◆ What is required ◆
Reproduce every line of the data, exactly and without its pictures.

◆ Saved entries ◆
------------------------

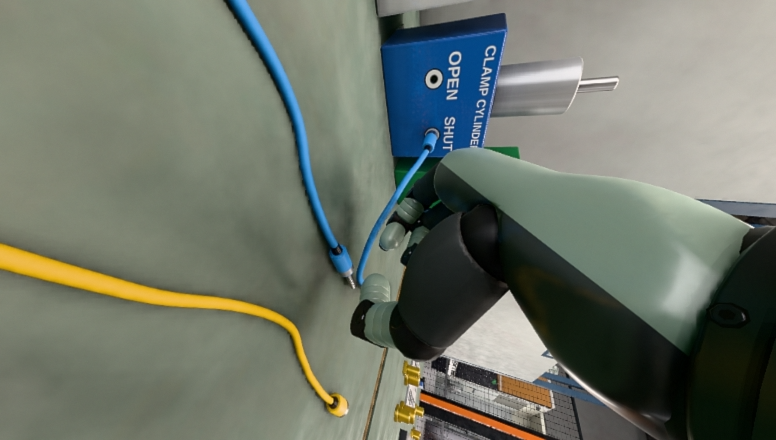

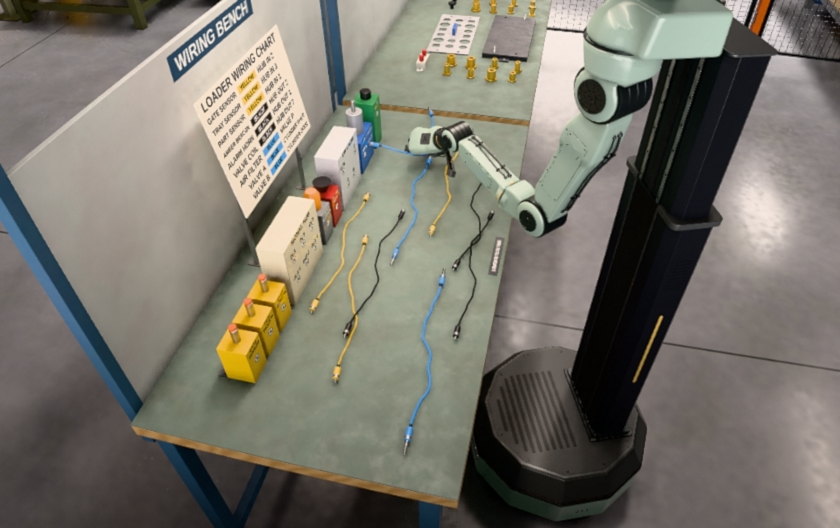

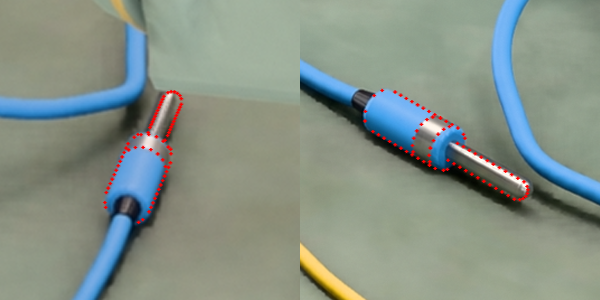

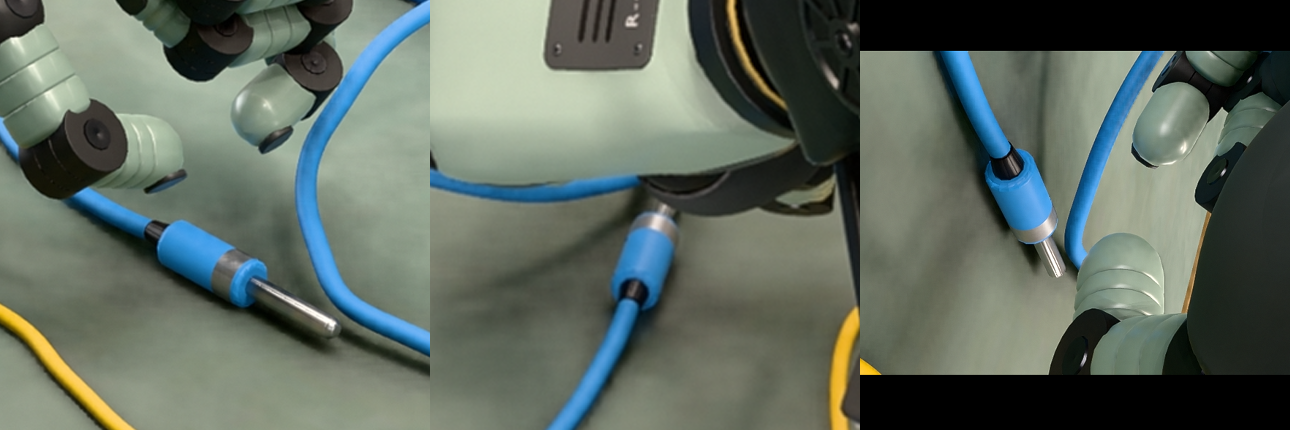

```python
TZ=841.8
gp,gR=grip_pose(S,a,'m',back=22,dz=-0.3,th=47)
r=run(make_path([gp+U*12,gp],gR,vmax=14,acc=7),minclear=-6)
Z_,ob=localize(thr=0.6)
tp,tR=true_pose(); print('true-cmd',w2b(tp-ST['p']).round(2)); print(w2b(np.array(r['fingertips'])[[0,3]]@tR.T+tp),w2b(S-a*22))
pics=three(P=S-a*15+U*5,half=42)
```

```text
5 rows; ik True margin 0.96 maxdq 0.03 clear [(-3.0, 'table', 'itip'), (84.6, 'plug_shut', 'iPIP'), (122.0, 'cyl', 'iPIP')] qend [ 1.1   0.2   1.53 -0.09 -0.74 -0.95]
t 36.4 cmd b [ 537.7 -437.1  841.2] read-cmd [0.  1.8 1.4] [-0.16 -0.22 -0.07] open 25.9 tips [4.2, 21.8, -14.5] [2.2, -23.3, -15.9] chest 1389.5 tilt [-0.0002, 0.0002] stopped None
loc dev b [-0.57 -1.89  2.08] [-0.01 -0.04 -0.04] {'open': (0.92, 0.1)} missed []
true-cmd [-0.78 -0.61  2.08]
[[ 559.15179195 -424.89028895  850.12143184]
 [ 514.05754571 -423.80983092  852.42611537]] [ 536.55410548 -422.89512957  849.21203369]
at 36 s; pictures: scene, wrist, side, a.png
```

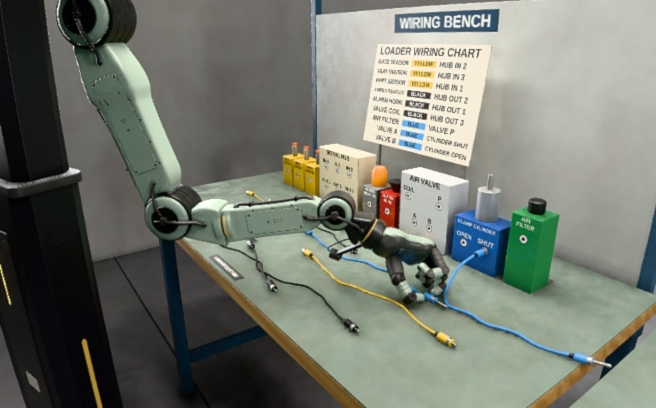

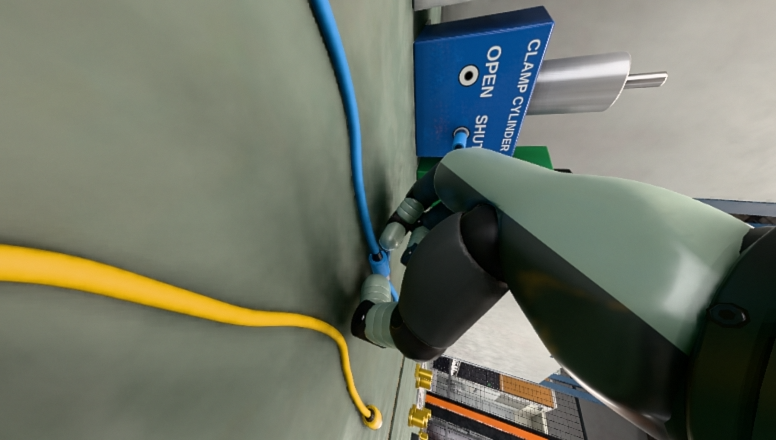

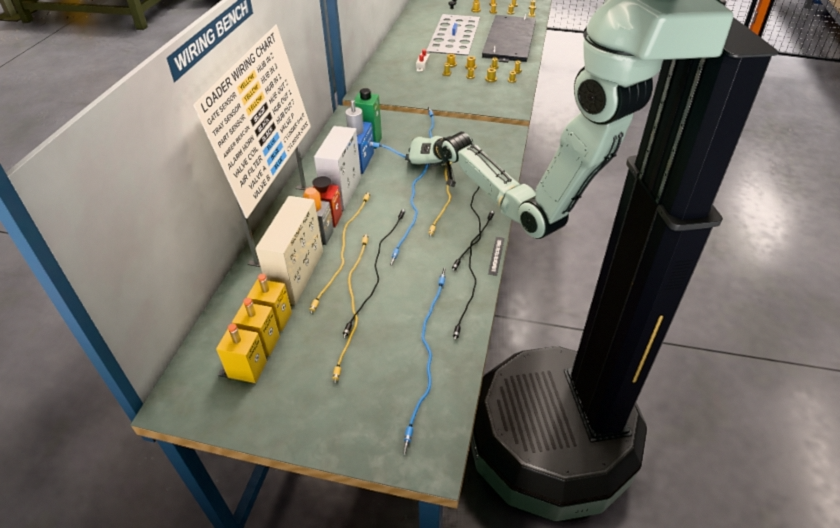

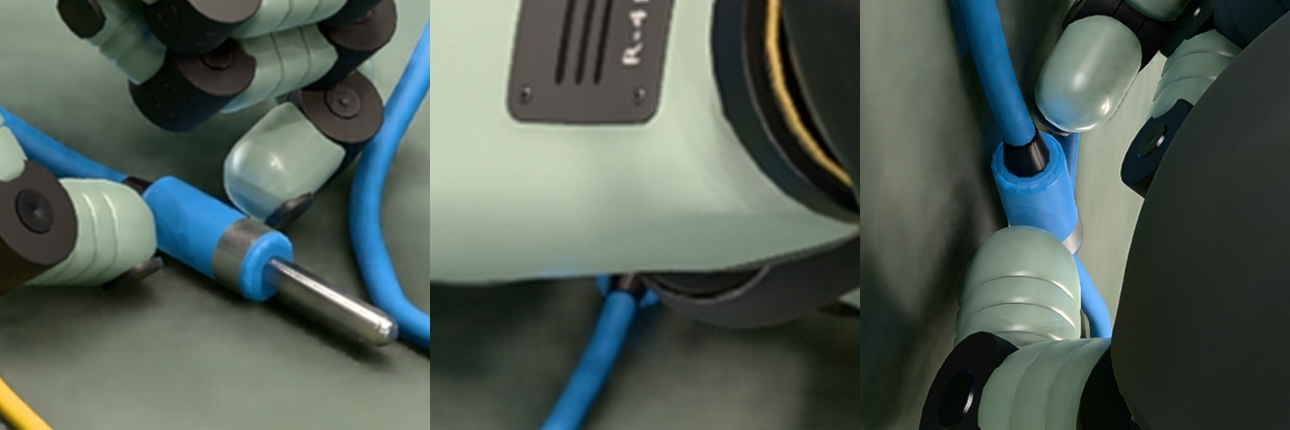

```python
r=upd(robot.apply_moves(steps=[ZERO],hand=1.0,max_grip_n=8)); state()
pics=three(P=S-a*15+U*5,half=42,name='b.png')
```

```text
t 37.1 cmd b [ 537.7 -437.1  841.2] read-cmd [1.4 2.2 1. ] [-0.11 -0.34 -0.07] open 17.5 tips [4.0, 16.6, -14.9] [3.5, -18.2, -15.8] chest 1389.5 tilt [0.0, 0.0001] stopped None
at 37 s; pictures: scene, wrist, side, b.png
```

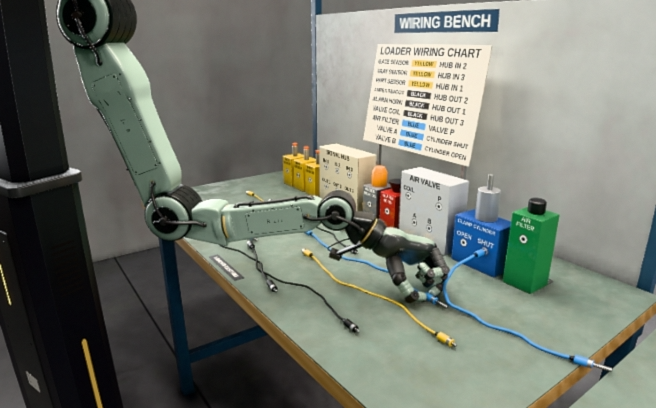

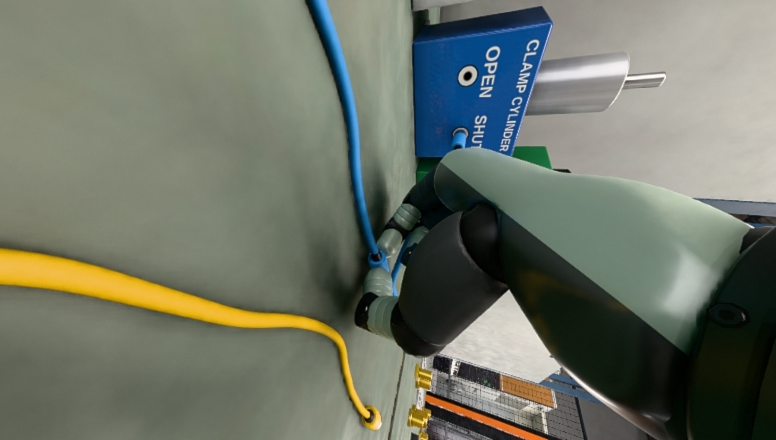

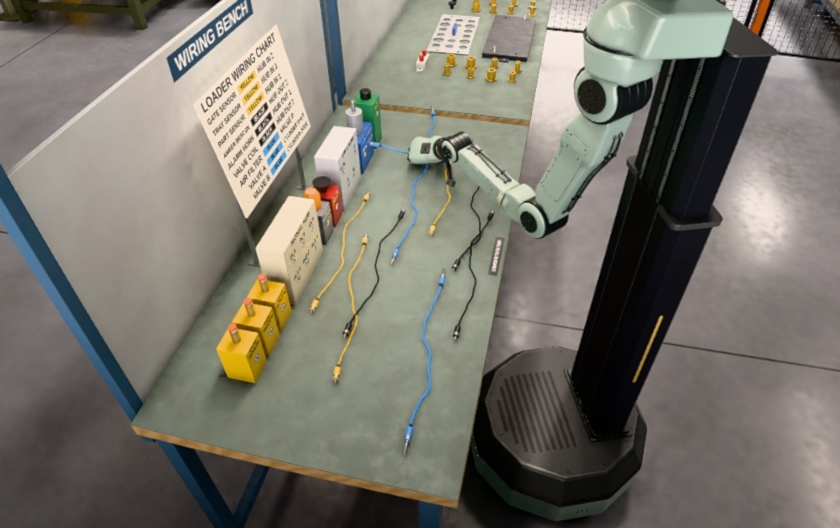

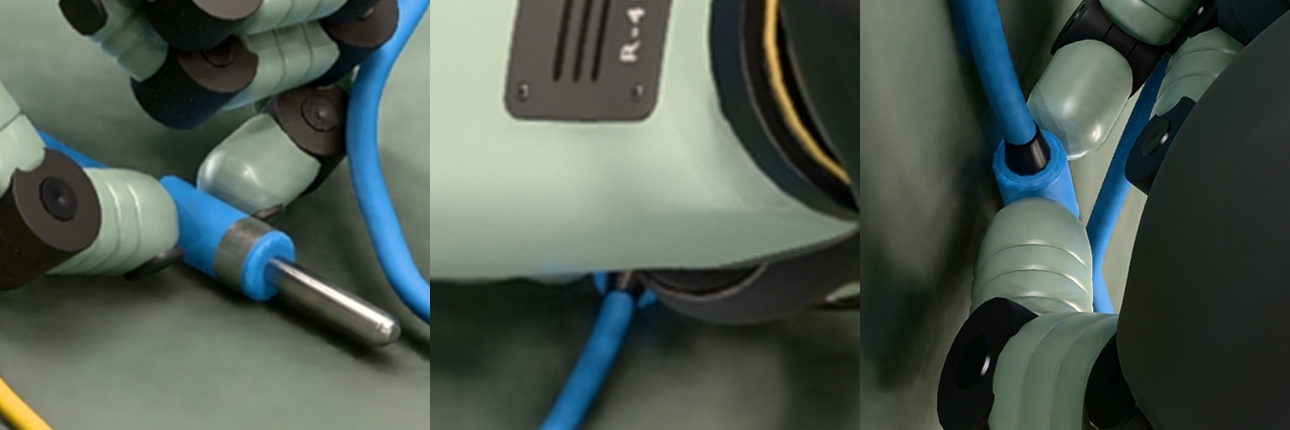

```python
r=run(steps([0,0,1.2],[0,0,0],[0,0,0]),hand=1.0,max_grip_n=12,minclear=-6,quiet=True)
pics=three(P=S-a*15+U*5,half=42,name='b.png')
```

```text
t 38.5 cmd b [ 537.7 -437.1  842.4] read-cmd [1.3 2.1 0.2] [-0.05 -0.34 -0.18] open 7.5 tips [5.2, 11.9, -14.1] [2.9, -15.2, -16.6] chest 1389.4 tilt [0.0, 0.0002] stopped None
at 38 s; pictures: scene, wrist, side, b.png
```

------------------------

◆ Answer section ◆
```python
TZ=841.8
gp,gR=grip_pose(S,a,'m',back=22,dz=-0.3,th=47)
r=run(make_path([gp+U*12,gp],gR,vmax=14,acc=7),minclear=-6)
Z_,ob=localize(thr=0.6)
tp,tR=true_pose(); print('true-cmd',w2b(tp-ST['p']).round(2)); print(w2b(np.array(r['fingertips'])[[0,3]]@tR.T+tp),w2b(S-a*22))
pics=three(P=S-a*15+U*5,half=42)
```

```text
5 rows; ik True margin 0.96 maxdq 0.03 clear [(-3.0, 'table', 'itip'), (84.6, 'plug_shut', 'iPIP'), (122.0, 'cyl', 'iPIP')] qend [ 1.1   0.2   1.53 -0.09 -0.74 -0.95]
t 36.4 cmd b [ 537.7 -437.1  841.2] read-cmd [0.  1.8 1.4] [-0.16 -0.22 -0.07] open 25.9 tips [4.2, 21.8, -14.5] [2.2, -23.3, -15.9] chest 1389.5 tilt [-0.0002, 0.0002] stopped None
loc dev b [-0.57 -1.89  2.08] [-0.01 -0.04 -0.04] {'open': (0.92, 0.1)} missed []
true-cmd [-0.78 -0.61  2.08]
[[ 559.15179195 -424.89028895  850.12143184]
 [ 514.05754571 -423.80983092  852.42611537]] [ 536.55410548 -422.89512957  849.21203369]
at 36 s; pictures: scene, wrist, side, a.png
```





```python
r=upd(robot.apply_moves(steps=[ZERO],hand=1.0,max_grip_n=8)); state()
pics=three(P=S-a*15+U*5,half=42,name='b.png')
```

```text
t 37.1 cmd b [ 537.7 -437.1  841.2] read-cmd [1.4 2.2 1. ] [-0.11 -0.34 -0.07] open 17.5 tips [4.0, 16.6, -14.9] [3.5, -18.2, -15.8] chest 1389.5 tilt [0.0, 0.0001] stopped None
at 37 s; pictures: scene, wrist, side, b.png
```





```python
r=run(steps([0,0,1.2],[0,0,0],[0,0,0]),hand=1.0,max_grip_n=12,minclear=-6,quiet=True)
pics=three(P=S-a*15+U*5,half=42,name='b.png')
```

```text
t 38.5 cmd b [ 537.7 -437.1  842.4] read-cmd [1.3 2.1 0.2] [-0.05 -0.34 -0.18] open 7.5 tips [5.2, 11.9, -14.1] [2.9, -15.2, -16.6] chest 1389.4 tilt [0.0, 0.0002] stopped None
at 38 s; pictures: scene, wrist, side, b.png
```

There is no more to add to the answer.